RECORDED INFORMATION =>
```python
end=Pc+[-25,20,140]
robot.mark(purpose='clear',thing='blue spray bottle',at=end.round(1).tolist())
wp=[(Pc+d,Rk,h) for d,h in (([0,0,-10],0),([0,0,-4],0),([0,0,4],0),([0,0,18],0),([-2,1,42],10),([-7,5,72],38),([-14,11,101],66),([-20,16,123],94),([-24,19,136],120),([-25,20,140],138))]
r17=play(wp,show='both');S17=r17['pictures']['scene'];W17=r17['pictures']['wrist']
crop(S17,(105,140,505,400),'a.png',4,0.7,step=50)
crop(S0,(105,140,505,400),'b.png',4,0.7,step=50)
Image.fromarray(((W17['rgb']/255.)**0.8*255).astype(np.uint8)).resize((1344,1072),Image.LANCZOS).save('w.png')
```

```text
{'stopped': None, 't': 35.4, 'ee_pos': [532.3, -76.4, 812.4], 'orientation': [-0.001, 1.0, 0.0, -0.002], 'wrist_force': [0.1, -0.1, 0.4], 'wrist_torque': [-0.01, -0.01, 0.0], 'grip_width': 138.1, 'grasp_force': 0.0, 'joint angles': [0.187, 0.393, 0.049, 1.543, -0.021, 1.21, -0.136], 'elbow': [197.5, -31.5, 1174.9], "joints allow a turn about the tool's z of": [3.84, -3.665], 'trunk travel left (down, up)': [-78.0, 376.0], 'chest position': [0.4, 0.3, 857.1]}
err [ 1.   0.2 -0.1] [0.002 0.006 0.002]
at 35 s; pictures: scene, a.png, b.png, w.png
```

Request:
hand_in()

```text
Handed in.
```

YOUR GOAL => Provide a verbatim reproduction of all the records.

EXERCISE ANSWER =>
```python
end=Pc+[-25,20,140]
robot.mark(purpose='clear',thing='blue spray bottle',at=end.round(1).tolist())
wp=[(Pc+d,Rk,h) for d,h in (([0,0,-10],0),([0,0,-4],0),([0,0,4],0),([0,0,18],0),([-2,1,42],10),([-7,5,72],38),([-14,11,101],66),([-20,16,123],94),([-24,19,136],120),([-25,20,140],138))]
r17=play(wp,show='both');S17=r17['pictures']['scene'];W17=r17['pictures']['wrist']
crop(S17,(105,140,505,400),'a.png',4,0.7,step=50)
crop(S0,(105,140,505,400),'b.png',4,0.7,step=50)
Image.fromarray(((W17['rgb']/255.)**0.8*255).astype(np.uint8)).resize((1344,1072),Image.LANCZOS).save('w.png')
```

```text
{'stopped': None, 't': 35.4, 'ee_pos': [532.3, -76.4, 812.4], 'orientation': [-0.001, 1.0, 0.0, -0.002], 'wrist_force': [0.1, -0.1, 0.4], 'wrist_torque': [-0.01, -0.01, 0.0], 'grip_width': 138.1, 'grasp_force': 0.0, 'joint angles': [0.187, 0.393, 0.049, 1.543, -0.021, 1.21, -0.136], 'elbow': [197.5, -31.5, 1174.9], "joints allow a turn about the tool's z of": [3.84, -3.665], 'trunk travel left (down, up)': [-78.0, 376.0], 'chest position': [0.4, 0.3, 857.1]}
err [ 1.   0.2 -0.1] [0.002 0.006 0.002]
at 35 s; pictures: scene, a.png, b.png, w.png
```

Request:
hand_in()

```text
Handed in.
```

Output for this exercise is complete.